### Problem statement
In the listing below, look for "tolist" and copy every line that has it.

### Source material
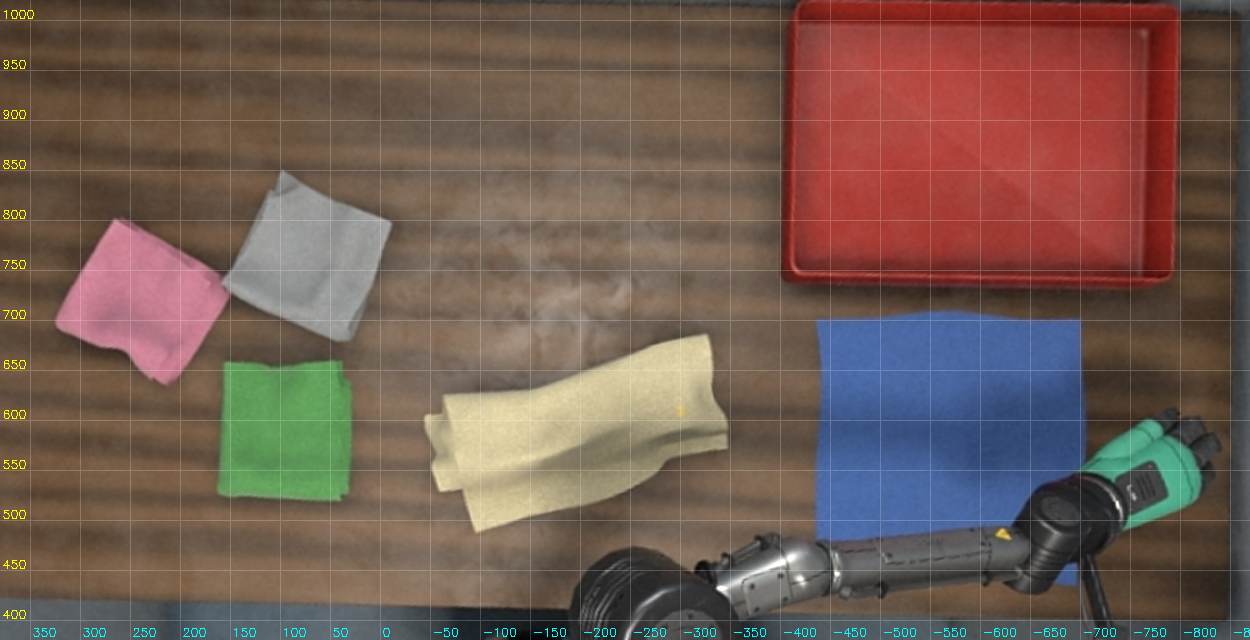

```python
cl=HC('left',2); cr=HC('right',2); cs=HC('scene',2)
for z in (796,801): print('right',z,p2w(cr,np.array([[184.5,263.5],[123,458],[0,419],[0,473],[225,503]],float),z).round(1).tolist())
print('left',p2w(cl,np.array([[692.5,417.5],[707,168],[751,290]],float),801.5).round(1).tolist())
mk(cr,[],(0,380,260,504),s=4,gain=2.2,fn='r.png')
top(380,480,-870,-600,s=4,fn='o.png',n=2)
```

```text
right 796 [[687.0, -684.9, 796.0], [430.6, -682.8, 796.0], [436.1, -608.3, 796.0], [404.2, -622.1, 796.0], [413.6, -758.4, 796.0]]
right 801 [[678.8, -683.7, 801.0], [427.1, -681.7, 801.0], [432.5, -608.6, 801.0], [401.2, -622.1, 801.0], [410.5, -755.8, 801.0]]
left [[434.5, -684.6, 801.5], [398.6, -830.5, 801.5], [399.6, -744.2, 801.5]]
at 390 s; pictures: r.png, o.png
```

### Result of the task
for z in (796,801): print('right',z,p2w(cr,np.array([[184.5,263.5],[123,458],[0,419],[0,473],[225,503]],float),z).round(1).tolist())
print('left',p2w(cl,np.array([[692.5,417.5],[707,168],[751,290]],float),801.5).round(1).tolist())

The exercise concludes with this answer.